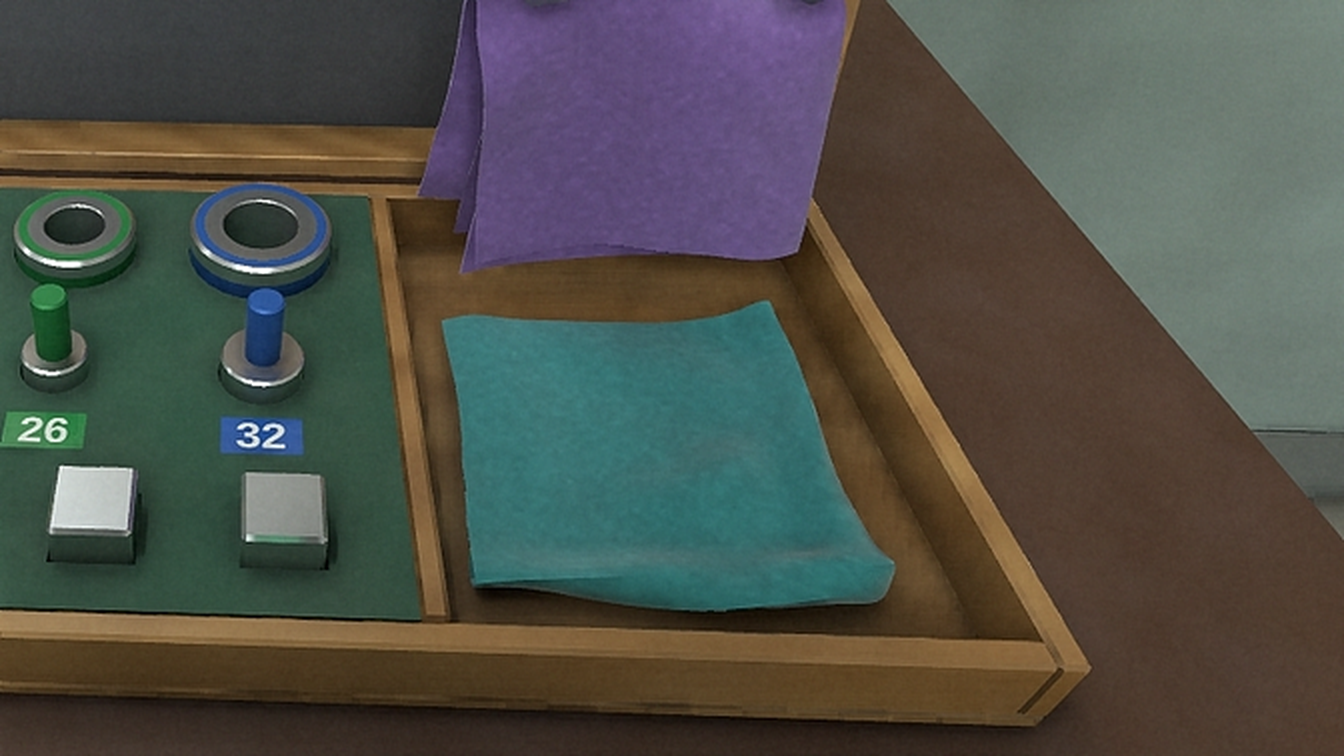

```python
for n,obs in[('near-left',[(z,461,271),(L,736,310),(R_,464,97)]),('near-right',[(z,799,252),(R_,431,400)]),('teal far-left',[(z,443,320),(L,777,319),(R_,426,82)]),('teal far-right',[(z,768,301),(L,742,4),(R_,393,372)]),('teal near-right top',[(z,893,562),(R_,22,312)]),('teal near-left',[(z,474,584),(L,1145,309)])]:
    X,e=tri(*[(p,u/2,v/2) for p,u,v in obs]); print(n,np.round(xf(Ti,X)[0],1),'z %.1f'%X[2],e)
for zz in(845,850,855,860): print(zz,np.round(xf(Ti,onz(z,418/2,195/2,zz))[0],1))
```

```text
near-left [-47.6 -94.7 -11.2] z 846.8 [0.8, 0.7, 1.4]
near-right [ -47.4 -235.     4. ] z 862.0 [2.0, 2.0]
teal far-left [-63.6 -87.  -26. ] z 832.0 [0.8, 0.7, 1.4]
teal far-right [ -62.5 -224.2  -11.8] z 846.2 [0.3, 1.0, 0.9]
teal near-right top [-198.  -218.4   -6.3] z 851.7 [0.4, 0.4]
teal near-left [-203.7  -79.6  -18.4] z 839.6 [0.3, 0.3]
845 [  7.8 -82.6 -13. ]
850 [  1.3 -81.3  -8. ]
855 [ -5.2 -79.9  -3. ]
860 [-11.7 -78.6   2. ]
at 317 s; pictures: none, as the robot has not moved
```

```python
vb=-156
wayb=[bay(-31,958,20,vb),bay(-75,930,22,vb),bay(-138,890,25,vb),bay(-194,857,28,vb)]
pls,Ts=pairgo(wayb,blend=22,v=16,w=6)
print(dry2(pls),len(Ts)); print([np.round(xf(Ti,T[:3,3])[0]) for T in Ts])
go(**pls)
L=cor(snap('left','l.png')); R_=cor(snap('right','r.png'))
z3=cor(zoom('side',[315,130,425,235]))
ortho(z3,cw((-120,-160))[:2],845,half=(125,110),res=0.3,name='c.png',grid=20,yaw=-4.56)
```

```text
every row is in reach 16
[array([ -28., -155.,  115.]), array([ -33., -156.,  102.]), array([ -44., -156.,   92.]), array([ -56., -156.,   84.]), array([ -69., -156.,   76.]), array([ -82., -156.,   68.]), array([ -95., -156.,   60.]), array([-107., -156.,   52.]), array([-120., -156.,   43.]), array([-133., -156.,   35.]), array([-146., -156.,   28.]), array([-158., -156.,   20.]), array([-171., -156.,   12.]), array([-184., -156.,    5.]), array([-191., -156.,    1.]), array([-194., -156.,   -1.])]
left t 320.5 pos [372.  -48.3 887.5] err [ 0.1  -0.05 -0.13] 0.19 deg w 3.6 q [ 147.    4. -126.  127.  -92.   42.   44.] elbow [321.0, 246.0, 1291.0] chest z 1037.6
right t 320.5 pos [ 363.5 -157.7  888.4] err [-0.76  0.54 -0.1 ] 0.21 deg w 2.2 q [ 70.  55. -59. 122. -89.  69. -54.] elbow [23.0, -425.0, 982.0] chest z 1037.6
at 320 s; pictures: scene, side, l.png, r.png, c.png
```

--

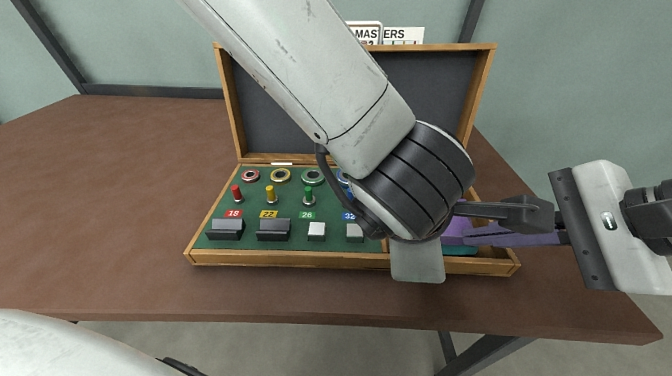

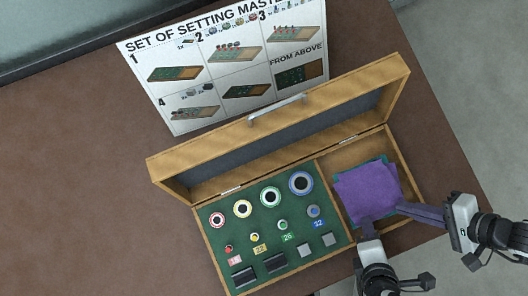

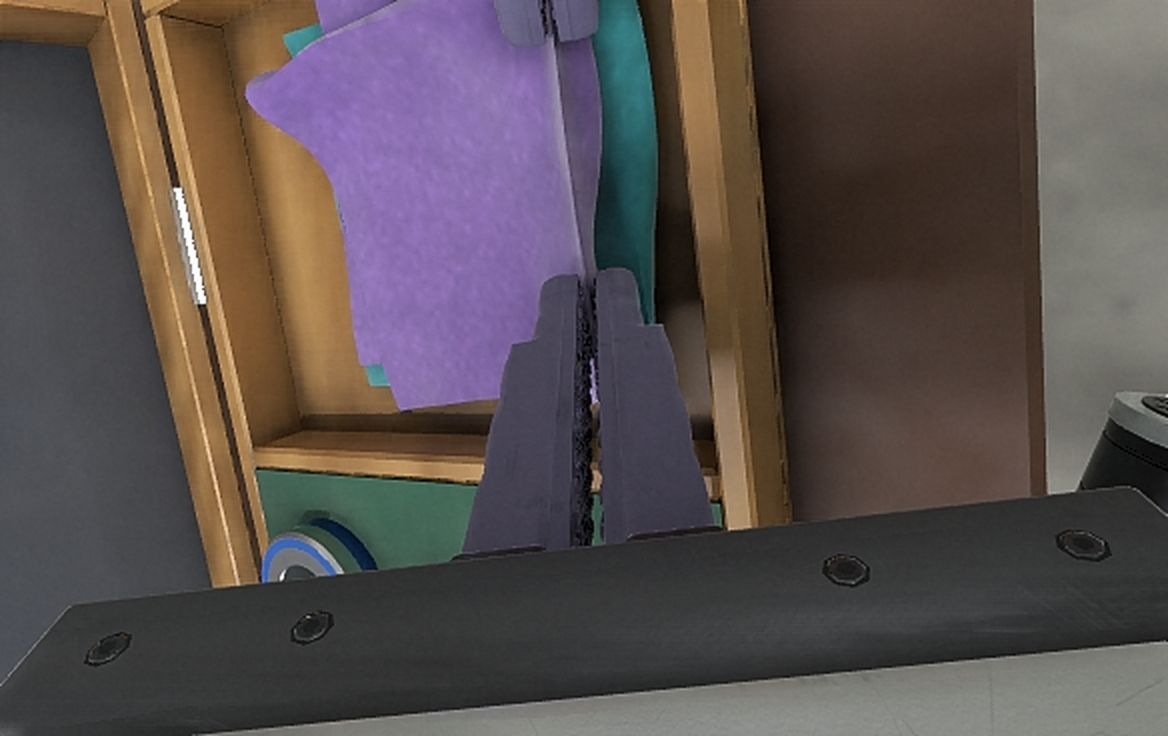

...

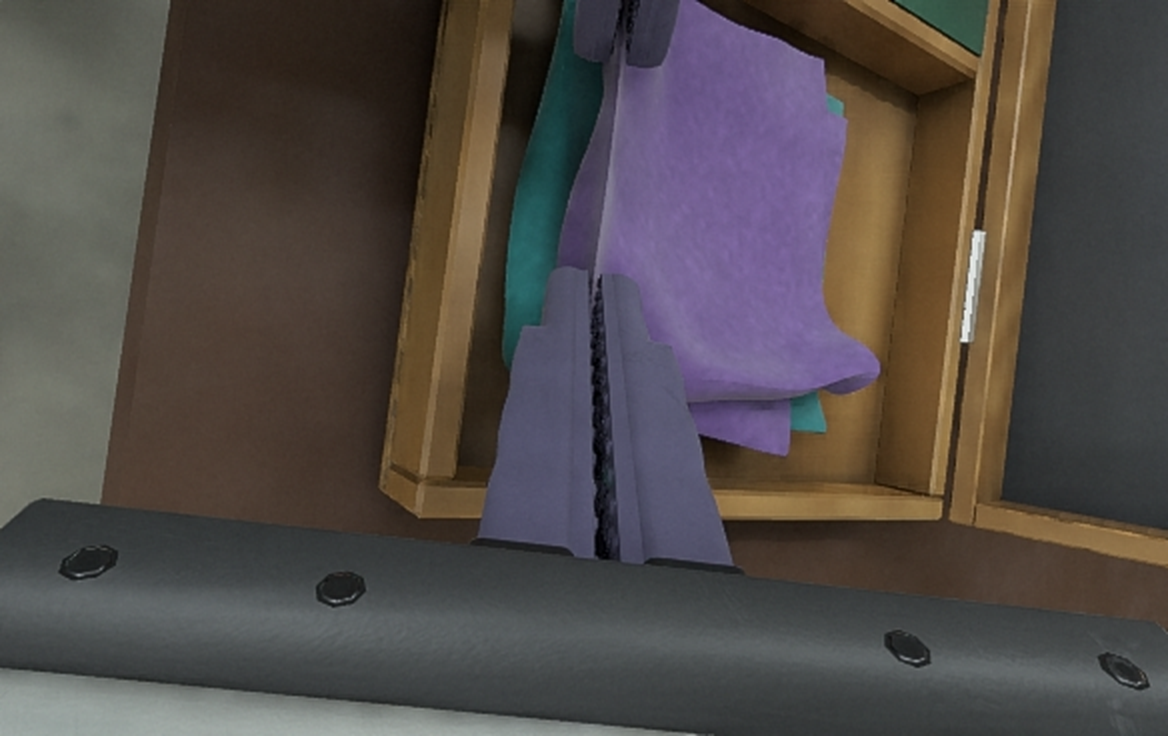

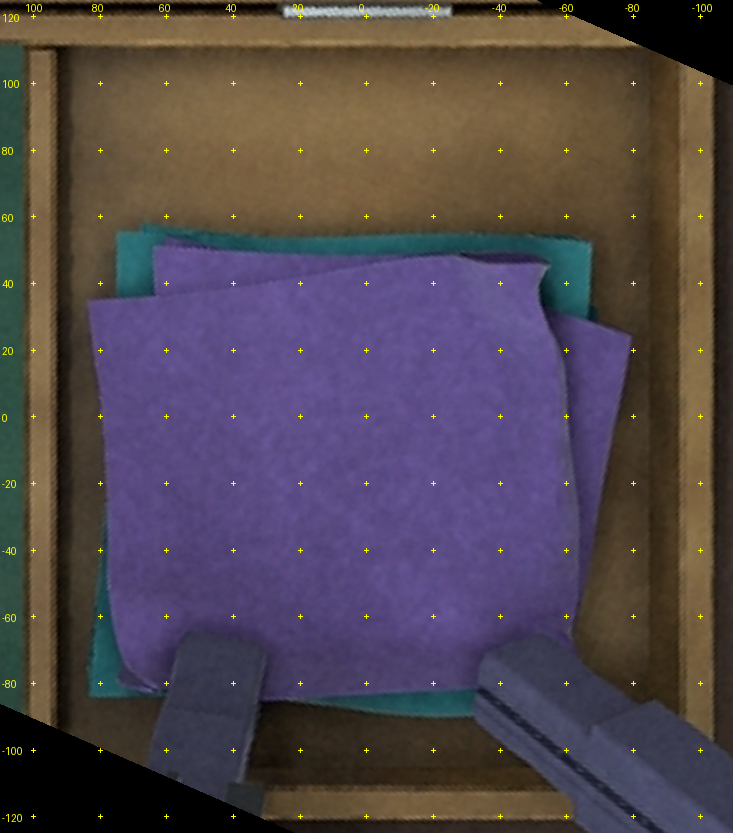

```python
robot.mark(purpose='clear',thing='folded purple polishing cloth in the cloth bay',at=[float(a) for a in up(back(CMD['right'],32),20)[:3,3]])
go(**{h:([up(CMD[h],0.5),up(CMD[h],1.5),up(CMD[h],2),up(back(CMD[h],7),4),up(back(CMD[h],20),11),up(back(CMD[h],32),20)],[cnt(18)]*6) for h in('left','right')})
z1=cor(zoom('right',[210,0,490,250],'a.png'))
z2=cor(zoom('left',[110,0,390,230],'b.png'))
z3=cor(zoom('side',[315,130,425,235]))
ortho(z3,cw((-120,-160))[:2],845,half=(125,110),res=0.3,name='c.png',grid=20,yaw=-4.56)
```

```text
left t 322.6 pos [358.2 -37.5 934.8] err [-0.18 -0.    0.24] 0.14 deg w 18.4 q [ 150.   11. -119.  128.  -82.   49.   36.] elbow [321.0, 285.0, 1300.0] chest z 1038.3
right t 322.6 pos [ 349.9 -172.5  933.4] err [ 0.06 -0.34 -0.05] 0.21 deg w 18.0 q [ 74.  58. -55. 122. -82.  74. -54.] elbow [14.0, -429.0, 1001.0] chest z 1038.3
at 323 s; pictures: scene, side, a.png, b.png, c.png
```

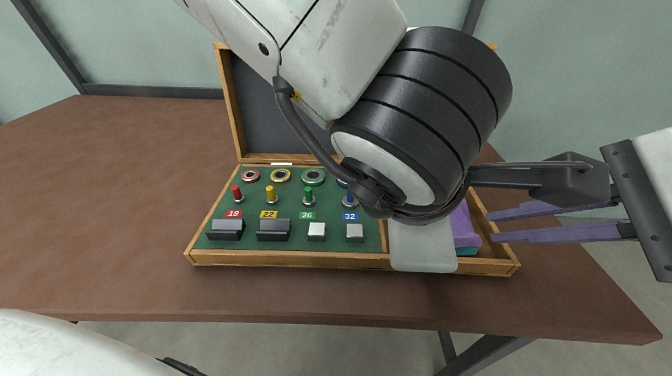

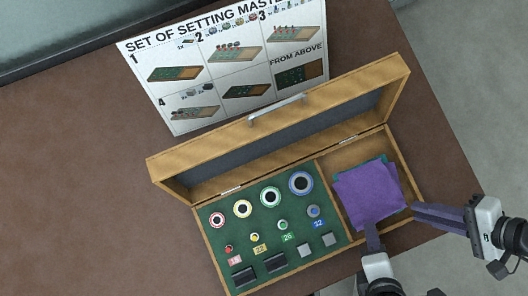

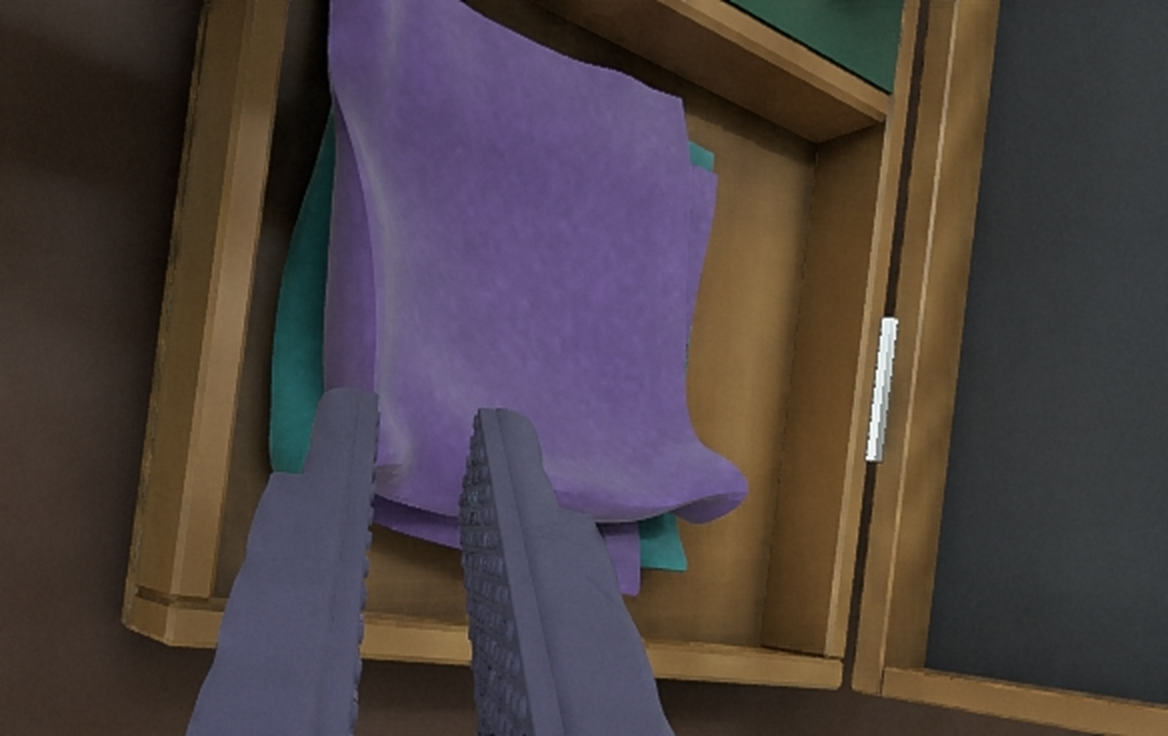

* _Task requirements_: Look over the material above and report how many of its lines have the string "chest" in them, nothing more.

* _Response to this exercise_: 4